Não estão lá, porque o exercício da política se
tornou cada vez mais vácuo, frustrante, uma
perda de tempo, e tempo é o que as mulheres que
não querem ser iguais aos homens, mas
diferentes, não têm para desperdiçar.
Se uma mulher quer ter filhos, assegurar a sua
própria independência económica, ser respeitada
e reconhecida pelo seu mérito profissional e
valor intelectual não pode, facilmente,
acrescentar a tudo isto uma média participação
na vida política. Por isso fará sempre uma
ponderação de custo-benefício, investimento- -retorno.
Fá-lo-á com generosidade mas também com lucidez.
E as conclusões, nos tempos que correm, são
previsíveis.
É aqui que o argumento de que as quotas
constituiriam uma medida útil para alterar este
ciclo vicioso, trazendo mais mulheres para a
política com o objectivo de mudar a política,
parece colher. Mas é apenas uma aparência. De
facto, as quotas só resolveriam a questão (real)

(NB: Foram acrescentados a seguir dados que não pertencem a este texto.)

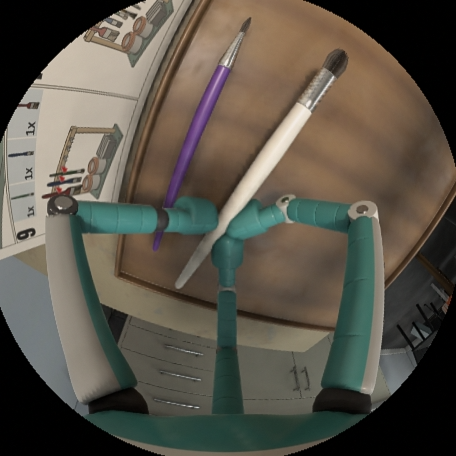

de por cada três homens medíocres ser
obrigatório admitir uma mulher igualmente
medíocre. Ora este objectivo não é apresentável
no século XXI.
De tal modo que, se alguma vez mais eleita, me
interrogaria com angústia e vergonha se teria lá
chegado alavancada pelas quotas.
Este tema que agora se encerra é também
perversamente obnubilador de aspectos essenciais
no que toca à equidade entre géneros.
Pergunto porque não propõe o Governo medidas que
- à semelhança do que sucedeu em França -
garantam num curto espaço de tempo, uma efectiva
igualdade de salários entre homens e mulheres?
Ou medidas que, com pragmatismo, facilitem a
conciliação entre vida familiar, profissional e
política às mulheres, permitindo-lhes
verdadeiramente fazer escolhas que, hoje, são
meramente teóricas?
Ou fiscalizar, com rigor, uma legislação laboral
tão avançada quanto violada?
Ou estudar, seriamente, as causas da crescente
feminização da pobreza e actuar sobre elas com
eficácia?
Isso sim seria justo, racional e salutar. Mas,
sabemos, muito mais difícil do que o "brinde" da
paridade.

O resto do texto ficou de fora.